Blazing Fast HTML
Round Two
by Evan Czaplicki / 30 Aug 2016

Two years ago, we released an HTML rendering library for Elm, and it was really fast. Faster than React, Angular, and Ember. All these frameworks have improved their renderers since then, so I figured it would be interesting to run the numbers again:

One big takeaway is that Elm is the fastest. When comparing React and Elm in particular, you see that React takes about 50% longer to do the same work. Perhaps even more interesting, Elm is extremely fast even without optimization. Just by using Elm, you get performance React and Angular 1 do not achieve even with hand-optimization.

Now, it is hard to create benchmarks that really show a fair comparison, so the rest of this post is dedicated to exploring:

If this gets you interested in Elm, start working through the guide or read about how folks use Elm at work. See if you like it! Otherwise, I hope the information in this post will be helpful to all these different communities.

Note: I had a bunch of folks review this post before sharing it, and we observed that the results are quite consistent across browsers, operating systems, and hardware. If you want to check our work, run the benchmark yourself. Let us know if you see something weird here and we’ll try to fix it.

Ease of Optimization

Being fast is nice, but if no one can figure out how to get from naive code to optimized code in a real app, the benchmarks do not matter.

In the course of getting all these implementations set up, I was able to get a feel for the ease of optimization with each project.
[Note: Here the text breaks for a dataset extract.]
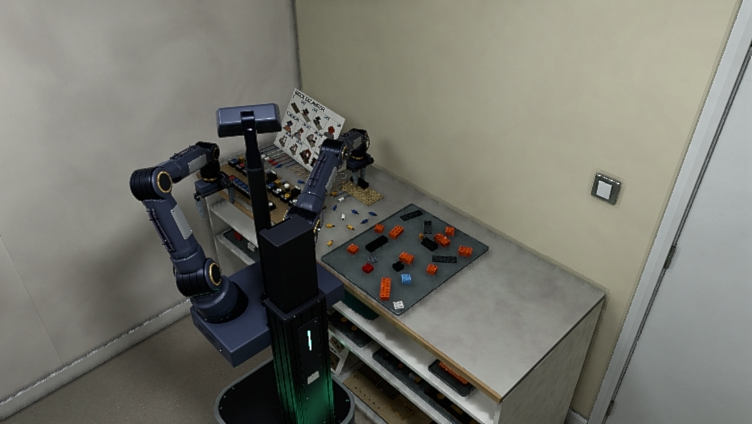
How much work do I need to do to make things faster? How hard do I need to think? How much do I need to learn? What impact does it have on the code? If you are serious about building large projects, you should be asking yourself these questions.

Before getting into the code, it is important to know that Elm, React, and Angular 2 all use a virtual DOM strategy under the hood. That means they all use two main optimization strategies:

  • Skip Work — The best way to speed up virtual DOM diffing is to skip it! So the programmer can say “only diff the view if the relevant model changed” with lazy, shouldComponentUpdate, or OnPush respectively.

  • Align Work — When you are adding and removing child nodes, a virtual DOM implementation can end up doing tons of pointless diffing. To avoid this you have Html.Keyed, key, or trackBy respectively.

So optimizing looks a bit different in practice with each of these projects, but ultimately, they are enabling exactly the same optimizations behind the scenes.

Armed with that knowledge, let’s do some analysis. I set up the benchmark repo so that you can check out individual commits that show exactly how we optimized each implementation:

  • Elm — Optimizing Elm code means using Html.Keyed for the list of todo entries and sprinkling in lazy in strategic places. Very easy! More importantly, you are not changing your architecture or rewriting with different abstractions. You have a simple, effective toolkit that lives in your view code and does not disrupt your business logic.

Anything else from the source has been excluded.